Die versteckte Logik der Plattenbauten: Fenster im Bad und Kühlschrank unter dem Fenster.
Die versteckte Logik der Plattenbauten: Fenster im Bad und Kühlschrank unter dem Fenster
Nach Angaben von Novyny.live: Die berühmten Plattenbauten aus der Chruschtschow-Ära, ein Symbol des sowjetischen Wohnungsbaus, stecken voller praktischer Details. Ein typisches Merkmal ist das kleine Fenster zwischen Bad und Küche. Es diente nicht der Kommunikation, sondern der sogenannten Insolation – der Versorgung mit natürlichem Tageslicht. Dieses Sonnenlicht im Badezimmer war eine gesundheitspolitische Maßnahme, um der damals weit verbreiteten Tuberkulose entgegenzuwirken.
Eine weitere Eigenart sind die nach innen öffnenden Wohnungstüren. Diese Bauweise war eine clevere Raumsparmaßnahme in den winzigen Grundrissen und maximierte die Nutzung jedes Quadratmeters – ein zentrales Anliegen im Massenwohnungsbau der damaligen Zeit.

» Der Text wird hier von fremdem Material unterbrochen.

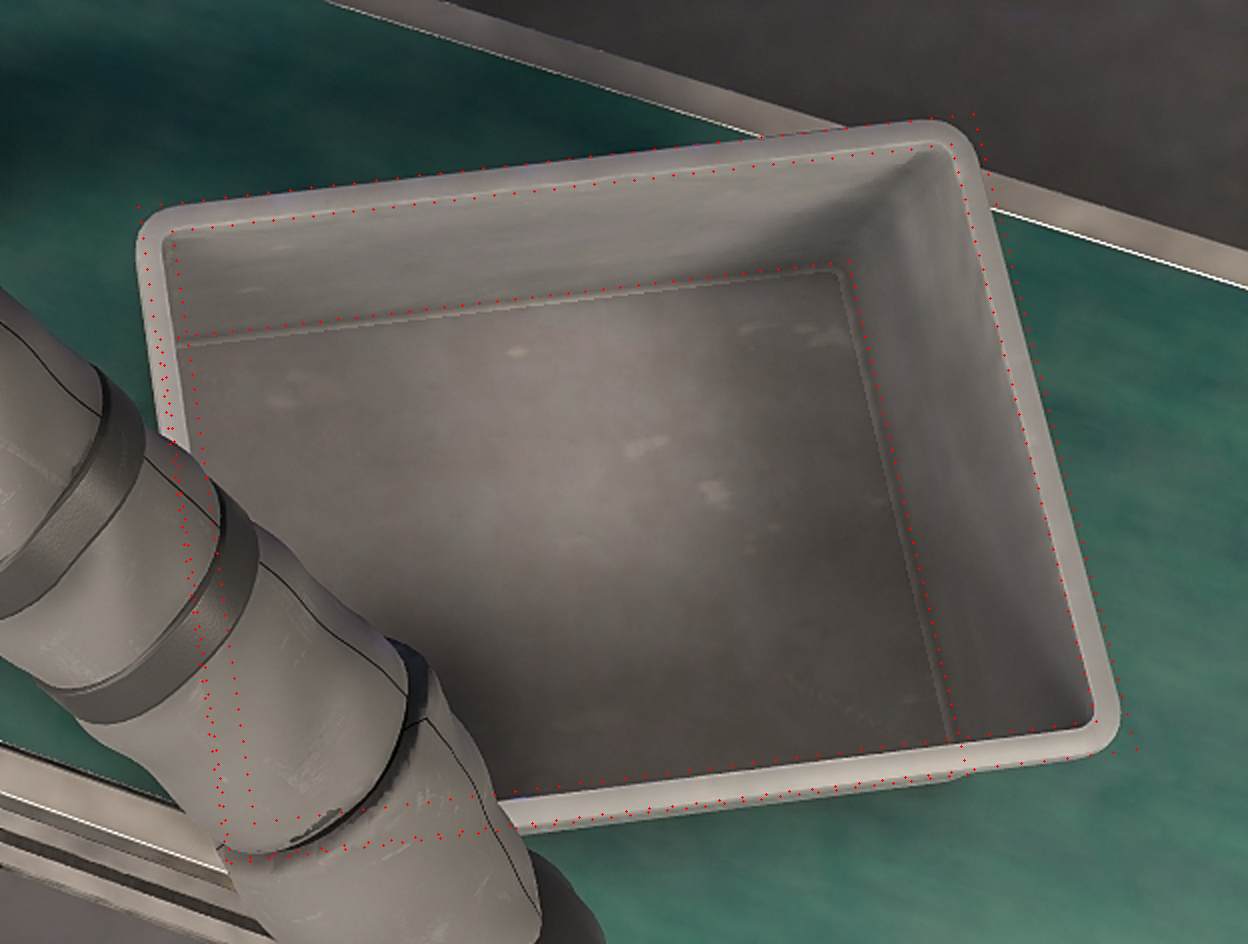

Besonders kurios wirkt heute der "Winterkühlschrank" unter dem Küchenfenster. In den 1950er und 60er Jahren waren elektrische Kühlschränke Mangelware. Die Nische in der dicken Außenwand nutzte die kalte Luft der Wintermonate, um Lebensmittel frisch zu halten. Einige Modelle verfügten sogar über ein Belüftungsloch für bessere Luftzirkulation. Diese Bauweise war eine geniale Improvisation in einer Zeit der Knappheit.

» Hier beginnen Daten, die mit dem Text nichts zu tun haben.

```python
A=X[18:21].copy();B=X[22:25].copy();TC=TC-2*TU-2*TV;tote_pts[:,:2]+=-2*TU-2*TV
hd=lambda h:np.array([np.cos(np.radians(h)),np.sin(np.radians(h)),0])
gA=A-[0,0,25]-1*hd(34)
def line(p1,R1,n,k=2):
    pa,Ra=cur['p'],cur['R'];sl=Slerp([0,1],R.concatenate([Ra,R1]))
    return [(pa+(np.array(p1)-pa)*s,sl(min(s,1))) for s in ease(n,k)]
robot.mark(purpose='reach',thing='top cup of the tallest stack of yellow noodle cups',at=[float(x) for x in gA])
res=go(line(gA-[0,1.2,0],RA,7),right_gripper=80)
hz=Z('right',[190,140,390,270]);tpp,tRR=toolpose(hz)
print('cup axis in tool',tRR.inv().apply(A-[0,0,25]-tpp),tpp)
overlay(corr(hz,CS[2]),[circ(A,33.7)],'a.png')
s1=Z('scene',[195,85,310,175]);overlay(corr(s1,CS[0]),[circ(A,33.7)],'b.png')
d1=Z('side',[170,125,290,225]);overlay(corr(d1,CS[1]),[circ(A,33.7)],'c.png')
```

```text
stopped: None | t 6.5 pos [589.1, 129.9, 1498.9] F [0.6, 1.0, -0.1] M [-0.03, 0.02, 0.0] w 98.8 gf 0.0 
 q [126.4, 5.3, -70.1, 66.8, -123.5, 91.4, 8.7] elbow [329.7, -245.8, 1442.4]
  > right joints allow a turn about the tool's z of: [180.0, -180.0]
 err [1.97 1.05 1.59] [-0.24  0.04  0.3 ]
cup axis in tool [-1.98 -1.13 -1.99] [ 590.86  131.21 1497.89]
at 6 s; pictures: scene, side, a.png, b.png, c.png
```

Zwischen Mangelwirtschaft und Moderne
Jedes architektonische Detail dieser Häuser war somit eine direkte Antwort auf die Nöte und Möglichkeiten seiner Entstehungszeit: Sparsamkeit, Gesundheitsvorsorge und der Kampf gegen den akuten Wohnraummangel. Diese Lösungen sind heute ein faszinierendes Studienobjekt, denn sie spiegeln die sozialen und wirtschaftlichen Rahmenbedingungen der damaligen Gesellschaft wider.
Die in den 1950er und 60er Jahren in der Ukraine errichteten Plattenbauten wurden zur Heimat für Millionen Menschen. Ihre Architektur war nicht nur eine Anpassung an den allgegenwärtigen Mangel, sondern dokumentiert auch den Wandel sozialer Normen. Bis heute prägen diese Gebäude das Stadtbild und ihre Besonderheiten bieten Historikern und Stadtplanern wertvolle Einblicke, wie vergangene Entscheidungen unsere Gegenwart formen.
Die Analyse dieser pragmatischen Bauweise kann auch für heutige Wohnungsbauprojekte inspirierend sein, die unter ähnlichen Zwängen von begrenztem Raum und Ressourcen entstehen.